All firms which compound earnings and net worth have stock charts which look like the one below of Starbucks- exponentially upwards. Note the Dow Jones Index below in red, which has been handily defeated over the entire public history of the company. Do we believe that Starbucks has done so well compared to the Dow because the stock is somehow riskier and more volatile? Or do we think it is because of its ability to compound earnings as the firm grew over time? It shouldn't be a difficult question to answer. Also note that the beta of Starbucks is 0.81- a beta under 1 indicates that the stock is less volatile than the market, above 1 indicates it is more volatile. Somehow its beta is lower than that of the market and therefore less volatile and yet it has handily beat the market over basically any period of time you can think of (1 year, 5 years, 10 years, 10+ years, etc). Once again, it seems clear what the answer is.

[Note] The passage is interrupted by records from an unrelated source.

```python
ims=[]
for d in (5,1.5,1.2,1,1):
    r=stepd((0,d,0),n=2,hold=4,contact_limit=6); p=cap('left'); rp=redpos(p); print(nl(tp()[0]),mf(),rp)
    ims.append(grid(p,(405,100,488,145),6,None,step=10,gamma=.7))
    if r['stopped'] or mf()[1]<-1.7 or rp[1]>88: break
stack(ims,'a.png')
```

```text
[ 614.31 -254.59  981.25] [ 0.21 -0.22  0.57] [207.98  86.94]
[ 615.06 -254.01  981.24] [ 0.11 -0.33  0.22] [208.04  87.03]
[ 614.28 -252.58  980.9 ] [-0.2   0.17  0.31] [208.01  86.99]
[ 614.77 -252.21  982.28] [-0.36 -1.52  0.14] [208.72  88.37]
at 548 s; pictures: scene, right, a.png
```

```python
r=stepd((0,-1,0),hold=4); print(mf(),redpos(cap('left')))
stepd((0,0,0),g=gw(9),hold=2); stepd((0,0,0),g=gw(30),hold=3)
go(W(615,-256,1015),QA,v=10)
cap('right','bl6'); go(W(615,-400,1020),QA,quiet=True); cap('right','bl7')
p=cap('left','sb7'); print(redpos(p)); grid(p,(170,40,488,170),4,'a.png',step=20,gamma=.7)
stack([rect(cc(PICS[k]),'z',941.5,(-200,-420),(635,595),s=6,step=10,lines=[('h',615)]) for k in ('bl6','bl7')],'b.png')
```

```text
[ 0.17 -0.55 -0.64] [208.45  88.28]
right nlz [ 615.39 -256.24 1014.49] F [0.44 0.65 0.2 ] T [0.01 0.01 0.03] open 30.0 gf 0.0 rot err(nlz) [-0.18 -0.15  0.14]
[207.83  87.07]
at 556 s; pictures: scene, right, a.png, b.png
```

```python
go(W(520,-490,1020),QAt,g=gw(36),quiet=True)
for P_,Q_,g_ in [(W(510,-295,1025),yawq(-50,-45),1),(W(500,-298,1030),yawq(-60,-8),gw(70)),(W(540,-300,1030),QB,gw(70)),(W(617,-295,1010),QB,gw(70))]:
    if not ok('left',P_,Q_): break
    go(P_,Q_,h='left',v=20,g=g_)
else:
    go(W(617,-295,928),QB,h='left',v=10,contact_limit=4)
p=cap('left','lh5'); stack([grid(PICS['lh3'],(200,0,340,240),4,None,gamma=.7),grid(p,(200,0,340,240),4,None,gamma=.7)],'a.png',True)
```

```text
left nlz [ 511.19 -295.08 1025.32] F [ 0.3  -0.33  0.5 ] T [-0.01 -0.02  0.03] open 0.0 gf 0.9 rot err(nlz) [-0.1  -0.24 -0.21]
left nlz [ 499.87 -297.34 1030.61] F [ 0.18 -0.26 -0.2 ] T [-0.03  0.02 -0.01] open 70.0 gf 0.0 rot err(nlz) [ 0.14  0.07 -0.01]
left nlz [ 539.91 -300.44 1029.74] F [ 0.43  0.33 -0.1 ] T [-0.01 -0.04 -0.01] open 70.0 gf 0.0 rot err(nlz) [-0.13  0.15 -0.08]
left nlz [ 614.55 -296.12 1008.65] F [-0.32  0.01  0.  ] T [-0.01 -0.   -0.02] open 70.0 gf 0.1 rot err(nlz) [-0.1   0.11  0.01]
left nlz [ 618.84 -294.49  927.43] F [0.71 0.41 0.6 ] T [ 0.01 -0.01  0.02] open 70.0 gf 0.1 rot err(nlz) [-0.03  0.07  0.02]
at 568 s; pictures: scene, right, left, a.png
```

Fama and French, two theorists who have been at the forefront of this market efficiency movement, have identified 'anomalies' to their theory. These anomalies include the fact that smaller firms on average deliver higher returns and that firms purchased at low price-to-book values on average deliver higher returns. This has caused much debate as to why this is the case in academic circles, but it should be clear to us as investors and business-people why this is the case. Small companies tend to grow earnings faster, and therefore grow their market capitalizations/ intrinsic values quicker. Similarly, if you purchase a company for less than its net-worth (book value), you are also more likely to do well. Other studies have shown that low P/E stocks on average beat the S&P 500 index- it should be clear why this is the case. On average, if you pay less for a company's earnings, you will have a higher rate of return. On a case-by-case basis P/E is merely a crude tool and not always indicative of true value, but regardless the reasoning should be simple to understand.
Buffett once said that you either understand that perfect market efficiency is irrational quite quickly, or not at all. If after reading all this I haven't convinced you, or at least shaken your faith in the theory of perfect market efficiency, then as Obi-Wan Kenobi once said- "You are truly lost".